You gave her the money, and she told you where our boy is. She gave you directions, or a map, or GPS coordinates. You walked or drove or flew or crawled to wherever he is. And why ever he’s there—it doesn’t matter. He’s our sweet, sensitive boy. The trauma of Julie losing the baby—that has to be it. He had a breakdown. Maybe he had to go live alone in nature for a while. That would be our boy, wouldn’t it? Maybe he had to ford the river and climb the mountain and live in the shadows all by himself, to heal his heart.

Sweetheart, wouldn’t that be Paul?

And you’ve gone to him. I pray, and I haven’t turned to God in years, not since Paul’s been gone…that you are well. That you’ve healed enough to take the journey in safety. Your lungs are fine, your fever is down, your heart is steady…Your mind is clear, and you’re going to save our son, bring him home.
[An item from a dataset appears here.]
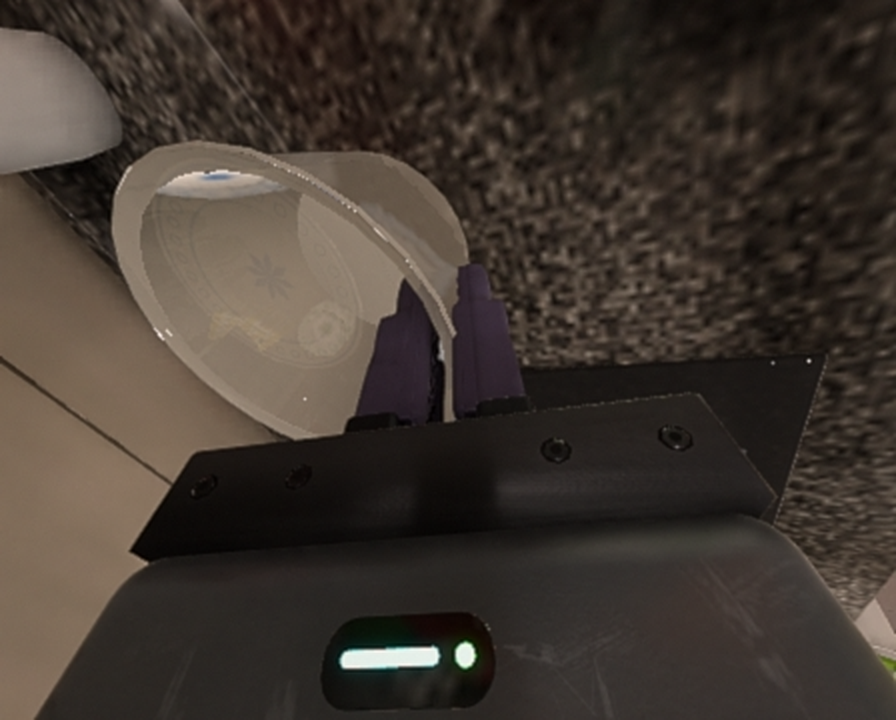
Back when I still believed—as I do again—one of my favorite prayers was by Thomas Merton. Remember when I went on that retreat, down to the Abbey of Gethsemani in Kentucky, outside Bardstown, in the smoky hills filled with bourbon distilleries—back when Paul was little, when being a mother, as much as I loved it, took me away from myself, from my own heart, and from my painting—and I went down to the abbey to connect with the Holy Spirit? I chose that place because it’s where Thomas Merton had lived and written.

And I loved Merton. He was a Trappist monk—and you know the Trappists are the marines of religious life. They’re rigorous and devoted, up at three each morning to go to chapel, and he was a poet and scholar, and I loved the place. It was spring, and there were monks in silence, and chants through the hours, and redbuds and dogwoods in bloom all along the woodland paths. And although Merton had died years earlier, I felt inspired by his presence—by the fact that he had once loved a woman, a nurse he’d met while in the hospital in Louisville…he’d written her letters right there at the abbey. He’d called her “M.”

That made him so human to me. I felt that a monk who’d fallen in love, who’d felt the pull of desire—away from his religious vows, straight into the love affair that he and M had, short as it may have been—would understand a young mother who adored her husband and son more than air and sunshine, yet needed to escape those bonds for a time, felt she needed to regain her mind, life, and ability to paint.